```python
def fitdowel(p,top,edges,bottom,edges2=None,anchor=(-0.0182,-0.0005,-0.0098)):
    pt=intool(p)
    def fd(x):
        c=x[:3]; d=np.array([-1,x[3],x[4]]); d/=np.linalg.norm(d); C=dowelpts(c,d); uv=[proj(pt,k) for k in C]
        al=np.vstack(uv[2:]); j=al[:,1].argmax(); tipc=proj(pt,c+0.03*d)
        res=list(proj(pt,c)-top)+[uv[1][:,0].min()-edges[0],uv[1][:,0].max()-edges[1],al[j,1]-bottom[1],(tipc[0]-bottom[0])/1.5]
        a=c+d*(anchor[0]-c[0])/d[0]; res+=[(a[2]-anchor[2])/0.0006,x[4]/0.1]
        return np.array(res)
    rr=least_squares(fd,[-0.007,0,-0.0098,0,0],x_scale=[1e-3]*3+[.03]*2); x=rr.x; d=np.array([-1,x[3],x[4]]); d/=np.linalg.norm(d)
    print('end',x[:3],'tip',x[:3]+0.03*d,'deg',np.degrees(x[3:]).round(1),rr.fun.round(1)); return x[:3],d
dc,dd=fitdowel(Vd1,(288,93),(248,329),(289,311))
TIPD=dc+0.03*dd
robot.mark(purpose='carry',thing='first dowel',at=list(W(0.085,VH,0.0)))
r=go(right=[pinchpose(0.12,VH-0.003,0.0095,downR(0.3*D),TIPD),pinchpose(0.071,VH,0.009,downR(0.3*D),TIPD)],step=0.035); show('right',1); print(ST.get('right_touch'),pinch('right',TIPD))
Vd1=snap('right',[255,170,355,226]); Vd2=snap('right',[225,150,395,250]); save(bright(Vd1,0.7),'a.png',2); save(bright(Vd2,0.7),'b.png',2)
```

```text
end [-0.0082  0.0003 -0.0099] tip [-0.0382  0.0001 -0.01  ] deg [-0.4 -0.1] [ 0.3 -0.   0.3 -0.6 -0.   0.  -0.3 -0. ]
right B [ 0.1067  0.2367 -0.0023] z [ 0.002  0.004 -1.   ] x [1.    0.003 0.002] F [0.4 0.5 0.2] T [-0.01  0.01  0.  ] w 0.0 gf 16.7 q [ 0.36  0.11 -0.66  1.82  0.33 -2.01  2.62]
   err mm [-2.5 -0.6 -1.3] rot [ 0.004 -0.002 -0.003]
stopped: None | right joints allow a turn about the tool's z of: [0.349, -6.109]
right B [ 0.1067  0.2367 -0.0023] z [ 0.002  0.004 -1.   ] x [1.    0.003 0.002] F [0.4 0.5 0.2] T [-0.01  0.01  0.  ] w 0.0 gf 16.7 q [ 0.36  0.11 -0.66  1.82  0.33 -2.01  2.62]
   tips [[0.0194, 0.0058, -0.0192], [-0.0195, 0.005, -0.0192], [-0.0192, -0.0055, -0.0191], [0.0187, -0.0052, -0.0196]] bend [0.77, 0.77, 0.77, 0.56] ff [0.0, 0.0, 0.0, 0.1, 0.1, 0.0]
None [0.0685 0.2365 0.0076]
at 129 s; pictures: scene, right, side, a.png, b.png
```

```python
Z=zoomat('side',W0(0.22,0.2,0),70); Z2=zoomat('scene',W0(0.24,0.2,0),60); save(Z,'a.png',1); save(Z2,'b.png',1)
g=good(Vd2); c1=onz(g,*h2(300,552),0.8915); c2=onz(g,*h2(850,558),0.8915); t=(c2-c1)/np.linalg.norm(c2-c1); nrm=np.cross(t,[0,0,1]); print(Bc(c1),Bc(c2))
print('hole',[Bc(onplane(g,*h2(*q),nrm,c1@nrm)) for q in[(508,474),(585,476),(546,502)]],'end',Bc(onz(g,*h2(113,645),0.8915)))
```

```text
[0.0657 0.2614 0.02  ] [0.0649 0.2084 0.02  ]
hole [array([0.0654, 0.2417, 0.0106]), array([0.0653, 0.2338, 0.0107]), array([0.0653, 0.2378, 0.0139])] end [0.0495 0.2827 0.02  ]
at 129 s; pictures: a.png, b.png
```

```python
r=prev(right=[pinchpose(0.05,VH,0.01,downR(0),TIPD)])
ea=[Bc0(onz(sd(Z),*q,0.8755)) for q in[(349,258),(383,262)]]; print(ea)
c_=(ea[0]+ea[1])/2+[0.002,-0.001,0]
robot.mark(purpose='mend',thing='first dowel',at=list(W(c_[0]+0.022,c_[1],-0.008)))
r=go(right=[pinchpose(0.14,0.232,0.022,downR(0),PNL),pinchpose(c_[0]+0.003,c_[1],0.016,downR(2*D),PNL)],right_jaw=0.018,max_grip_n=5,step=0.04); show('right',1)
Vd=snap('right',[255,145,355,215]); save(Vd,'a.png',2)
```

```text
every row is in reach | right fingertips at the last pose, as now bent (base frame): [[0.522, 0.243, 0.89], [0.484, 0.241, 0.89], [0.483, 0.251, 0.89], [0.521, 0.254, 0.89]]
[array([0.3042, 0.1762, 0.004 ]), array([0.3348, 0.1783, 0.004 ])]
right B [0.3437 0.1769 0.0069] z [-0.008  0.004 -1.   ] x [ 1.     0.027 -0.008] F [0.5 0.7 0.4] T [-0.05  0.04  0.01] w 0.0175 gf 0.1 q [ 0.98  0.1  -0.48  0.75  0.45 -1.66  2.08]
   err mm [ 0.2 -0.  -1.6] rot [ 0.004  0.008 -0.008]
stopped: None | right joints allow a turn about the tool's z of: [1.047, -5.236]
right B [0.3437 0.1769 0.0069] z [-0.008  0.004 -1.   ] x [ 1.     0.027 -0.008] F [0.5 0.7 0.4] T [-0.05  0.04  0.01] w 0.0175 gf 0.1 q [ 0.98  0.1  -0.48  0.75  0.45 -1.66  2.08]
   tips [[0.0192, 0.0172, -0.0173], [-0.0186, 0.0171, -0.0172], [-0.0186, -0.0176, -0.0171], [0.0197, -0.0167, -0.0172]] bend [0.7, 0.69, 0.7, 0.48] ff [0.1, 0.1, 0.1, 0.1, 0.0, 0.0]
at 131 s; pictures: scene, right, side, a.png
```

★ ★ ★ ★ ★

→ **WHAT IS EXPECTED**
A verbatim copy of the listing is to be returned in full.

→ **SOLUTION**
```python
def fitdowel(p,top,edges,bottom,edges2=None,anchor=(-0.0182,-0.0005,-0.0098)):
    pt=intool(p)
    def fd(x):
        c=x[:3]; d=np.array([-1,x[3],x[4]]); d/=np.linalg.norm(d); C=dowelpts(c,d); uv=[proj(pt,k) for k in C]
        al=np.vstack(uv[2:]); j=al[:,1].argmax(); tipc=proj(pt,c+0.03*d)
        res=list(proj(pt,c)-top)+[uv[1][:,0].min()-edges[0],uv[1][:,0].max()-edges[1],al[j,1]-bottom[1],(tipc[0]-bottom[0])/1.5]
        a=c+d*(anchor[0]-c[0])/d[0]; res+=[(a[2]-anchor[2])/0.0006,x[4]/0.1]
        return np.array(res)
    rr=least_squares(fd,[-0.007,0,-0.0098,0,0],x_scale=[1e-3]*3+[.03]*2); x=rr.x; d=np.array([-1,x[3],x[4]]); d/=np.linalg.norm(d)
    print('end',x[:3],'tip',x[:3]+0.03*d,'deg',np.degrees(x[3:]).round(1),rr.fun.round(1)); return x[:3],d
dc,dd=fitdowel(Vd1,(288,93),(248,329),(289,311))
TIPD=dc+0.03*dd
robot.mark(purpose='carry',thing='first dowel',at=list(W(0.085,VH,0.0)))
r=go(right=[pinchpose(0.12,VH-0.003,0.0095,downR(0.3*D),TIPD),pinchpose(0.071,VH,0.009,downR(0.3*D),TIPD)],step=0.035); show('right',1); print(ST.get('right_touch'),pinch('right',TIPD))
Vd1=snap('right',[255,170,355,226]); Vd2=snap('right',[225,150,395,250]); save(bright(Vd1,0.7),'a.png',2); save(bright(Vd2,0.7),'b.png',2)
```

```text
end [-0.0082  0.0003 -0.0099] tip [-0.0382  0.0001 -0.01  ] deg [-0.4 -0.1] [ 0.3 -0.   0.3 -0.6 -0.   0.  -0.3 -0. ]
right B [ 0.1067  0.2367 -0.0023] z [ 0.002  0.004 -1.   ] x [1.    0.003 0.002] F [0.4 0.5 0.2] T [-0.01  0.01  0.  ] w 0.0 gf 16.7 q [ 0.36  0.11 -0.66  1.82  0.33 -2.01  2.62]
   err mm [-2.5 -0.6 -1.3] rot [ 0.004 -0.002 -0.003]
stopped: None | right joints allow a turn about the tool's z of: [0.349, -6.109]
right B [ 0.1067  0.2367 -0.0023] z [ 0.002  0.004 -1.   ] x [1.    0.003 0.002] F [0.4 0.5 0.2] T [-0.01  0.01  0.  ] w 0.0 gf 16.7 q [ 0.36  0.11 -0.66  1.82  0.33 -2.01  2.62]
   tips [[0.0194, 0.0058, -0.0192], [-0.0195, 0.005, -0.0192], [-0.0192, -0.0055, -0.0191], [0.0187, -0.0052, -0.0196]] bend [0.77, 0.77, 0.77, 0.56] ff [0.0, 0.0, 0.0, 0.1, 0.1, 0.0]
None [0.0685 0.2365 0.0076]
at 129 s; pictures: scene, right, side, a.png, b.png
```

```python
Z=zoomat('side',W0(0.22,0.2,0),70); Z2=zoomat('scene',W0(0.24,0.2,0),60); save(Z,'a.png',1); save(Z2,'b.png',1)
g=good(Vd2); c1=onz(g,*h2(300,552),0.8915); c2=onz(g,*h2(850,558),0.8915); t=(c2-c1)/np.linalg.norm(c2-c1); nrm=np.cross(t,[0,0,1]); print(Bc(c1),Bc(c2))
print('hole',[Bc(onplane(g,*h2(*q),nrm,c1@nrm)) for q in[(508,474),(585,476),(546,502)]],'end',Bc(onz(g,*h2(113,645),0.8915)))
```

```text
[0.0657 0.2614 0.02  ] [0.0649 0.2084 0.02  ]
hole [array([0.0654, 0.2417, 0.0106]), array([0.0653, 0.2338, 0.0107]), array([0.0653, 0.2378, 0.0139])] end [0.0495 0.2827 0.02  ]
at 129 s; pictures: a.png, b.png
```

```python
r=prev(right=[pinchpose(0.05,VH,0.01,downR(0),TIPD)])
ea=[Bc0(onz(sd(Z),*q,0.8755)) for q in[(349,258),(383,262)]]; print(ea)
c_=(ea[0]+ea[1])/2+[0.002,-0.001,0]
robot.mark(purpose='mend',thing='first dowel',at=list(W(c_[0]+0.022,c_[1],-0.008)))
r=go(right=[pinchpose(0.14,0.232,0.022,downR(0),PNL),pinchpose(c_[0]+0.003,c_[1],0.016,downR(2*D),PNL)],right_jaw=0.018,max_grip_n=5,step=0.04); show('right',1)
Vd=snap('right',[255,145,355,215]); save(Vd,'a.png',2)
```

```text
every row is in reach | right fingertips at the last pose, as now bent (base frame): [[0.522, 0.243, 0.89], [0.484, 0.241, 0.89], [0.483, 0.251, 0.89], [0.521, 0.254, 0.89]]
[array([0.3042, 0.1762, 0.004 ]), array([0.3348, 0.1783, 0.004 ])]
right B [0.3437 0.1769 0.0069] z [-0.008  0.004 -1.   ] x [ 1.     0.027 -0.008] F [0.5 0.7 0.4] T [-0.05  0.04  0.01] w 0.0175 gf 0.1 q [ 0.98  0.1  -0.48  0.75  0.45 -1.66  2.08]
   err mm [ 0.2 -0.  -1.6] rot [ 0.004  0.008 -0.008]
stopped: None | right joints allow a turn about the tool's z of: [1.047, -5.236]
right B [0.3437 0.1769 0.0069] z [-0.008  0.004 -1.   ] x [ 1.     0.027 -0.008] F [0.5 0.7 0.4] T [-0.05  0.04  0.01] w 0.0175 gf 0.1 q [ 0.98  0.1  -0.48  0.75  0.45 -1.66  2.08]
   tips [[0.0192, 0.0172, -0.0173], [-0.0186, 0.0171, -0.0172], [-0.0186, -0.0176, -0.0171], [0.0197, -0.0167, -0.0172]] bend [0.7, 0.69, 0.7, 0.48] ff [0.1, 0.1, 0.1, 0.1, 0.0, 0.0]
at 131 s; pictures: scene, right, side, a.png
```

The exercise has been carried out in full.